With that vote, shareholders recognized something that working people have known for years – CEO compensation has reached embarrassing levels.

In 1980, CEOs of large U.S. companies made 42 times the average wages of workers.

In 2011, the ratio of CEO-to-worker pay had widened to an astonishing 380 times.

And while the top 1 percent are seeing their pay skyrocket, – CEOs of S&P 500 companies last year received an average increase of 14 percent in pay – 51,307 Mainers are still seeking steady employment.

The average income for working families in our state is only $40,190, and wages are barely keeping up with inflation.

When the economy took a turn for the worse a few years ago, we the public bailed out big corporations, which turned around and rewarded their CEOs and executives responsible for the crisis with fat bonuses.

Meanwhile, hundreds of thousands of workers across the country lost their jobs.

Not since the Great Depression have we seen this level of income inequality between those in the executive suite and those on the shop floor.

This income inequality is smothering our economy.

We know that to spur economic growth and job creation, workers need money in their pockets.

When average wages are going down and the money is in the hands of a few, the economy stalls.
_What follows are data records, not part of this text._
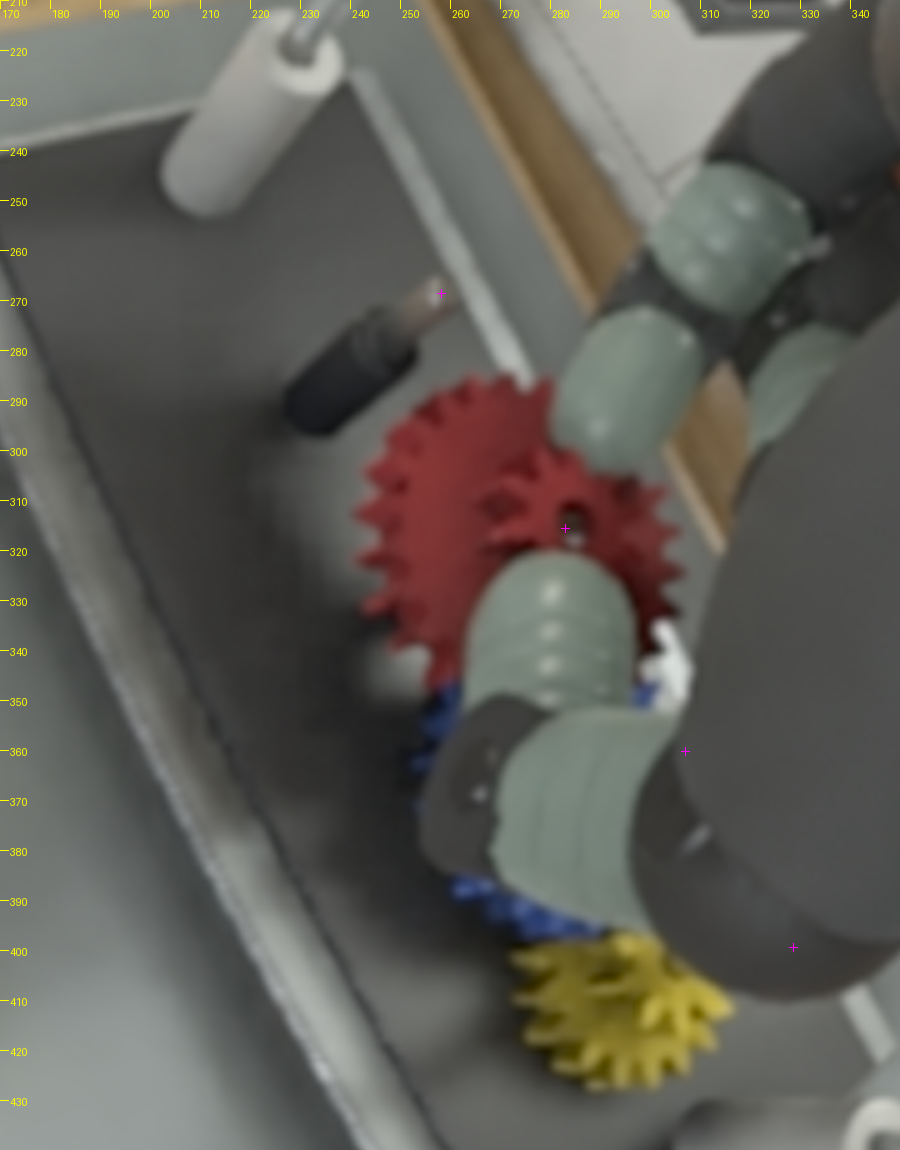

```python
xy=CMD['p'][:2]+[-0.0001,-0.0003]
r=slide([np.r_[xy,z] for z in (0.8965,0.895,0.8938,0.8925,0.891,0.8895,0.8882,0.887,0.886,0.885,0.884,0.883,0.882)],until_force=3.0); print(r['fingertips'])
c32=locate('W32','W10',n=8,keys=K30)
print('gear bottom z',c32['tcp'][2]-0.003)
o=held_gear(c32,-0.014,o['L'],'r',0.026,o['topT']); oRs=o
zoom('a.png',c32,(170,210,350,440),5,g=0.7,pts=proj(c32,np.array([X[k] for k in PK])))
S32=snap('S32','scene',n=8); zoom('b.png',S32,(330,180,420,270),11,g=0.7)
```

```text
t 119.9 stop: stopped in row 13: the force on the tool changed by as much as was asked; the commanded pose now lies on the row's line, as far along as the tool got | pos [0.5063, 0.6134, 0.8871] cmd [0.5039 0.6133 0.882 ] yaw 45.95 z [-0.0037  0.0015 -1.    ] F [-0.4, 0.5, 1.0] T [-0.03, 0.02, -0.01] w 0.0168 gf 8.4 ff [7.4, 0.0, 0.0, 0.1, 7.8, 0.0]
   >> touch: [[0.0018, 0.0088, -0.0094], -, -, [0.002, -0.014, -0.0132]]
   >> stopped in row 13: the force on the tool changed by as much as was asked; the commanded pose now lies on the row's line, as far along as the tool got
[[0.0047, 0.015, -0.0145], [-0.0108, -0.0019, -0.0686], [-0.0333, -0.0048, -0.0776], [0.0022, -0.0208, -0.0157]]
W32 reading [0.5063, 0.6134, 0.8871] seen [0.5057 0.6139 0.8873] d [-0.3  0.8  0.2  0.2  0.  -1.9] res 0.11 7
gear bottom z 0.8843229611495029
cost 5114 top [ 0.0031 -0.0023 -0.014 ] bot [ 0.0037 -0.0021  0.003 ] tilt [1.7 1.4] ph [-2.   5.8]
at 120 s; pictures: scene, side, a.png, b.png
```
We have a healthier, stronger economy when workers are well compensated for their hard work.

When nurses, shipbuilders, paper makers, teachers, firefighters, electricians and all workers have good wages and can spend money, more jobs will be created in our local economy.

That’s good for everybody.

We all work hard and we work best when we work together.
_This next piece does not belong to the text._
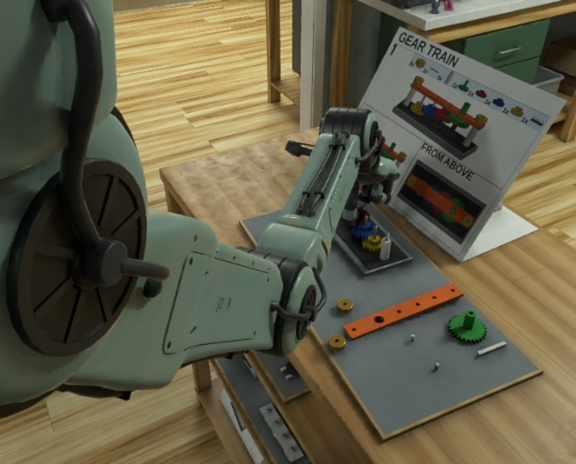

Success is the result of cooperative efforts of many people.

No one, including CEOs, could be successful without relying on others.

Everybody in a company works as a member of a team to create value for that company and contribute to the overall success.

There is no justification for one person to earn 380 times that of the average worker.

We need rules that put out-of-control CEO pay in check.

The Dodd-Frank financial reform law enacted by President Obama is an important element of a larger effort to restore balance to out-of-line CEO compensation.

One of its provisions gives shareholders of a company the ability to cast a “say-on-pay” vote.

So far this year, shareholders at five companies, including Citigroup, have voted against CEO pay packages during the 2012 annual meeting season.

But even as more shareholders use “say-on-pay” to rein in executive pay packages, there is still much more work that needs to be done to address this issue head-on.

It’s time for the Securities and Exchange Commission to implement another key piece of the Dodd-Frank Act — a requirement that public companies disclose their ratio of CEO-to-worker pay.

This is a simple and easy way to encourage companies to consider CEO pay in the context of their entire work force and restrain the level of CEO pay.

If a CEO is treated to a windfall after a profitable year, there is no good reason for others at the same company to be left in the dust with minimal raises or no raises at all.

Companies can no longer use the excuse of a bad econ-omy for layoffs and cuts when they give out 14 percent pay increases to the CEO, and hoard record amounts of cash that should go toward creating more jobs, and getting the overall economy back on track.

Ultimately, the economic prosperity of our country is a shared effort and it should be a shared reward.

The priority of elected leaders and business leaders in Maine and across the country should be to restore balance to our economy.

Addressing runaway CEO pay is one key way to begin to do that.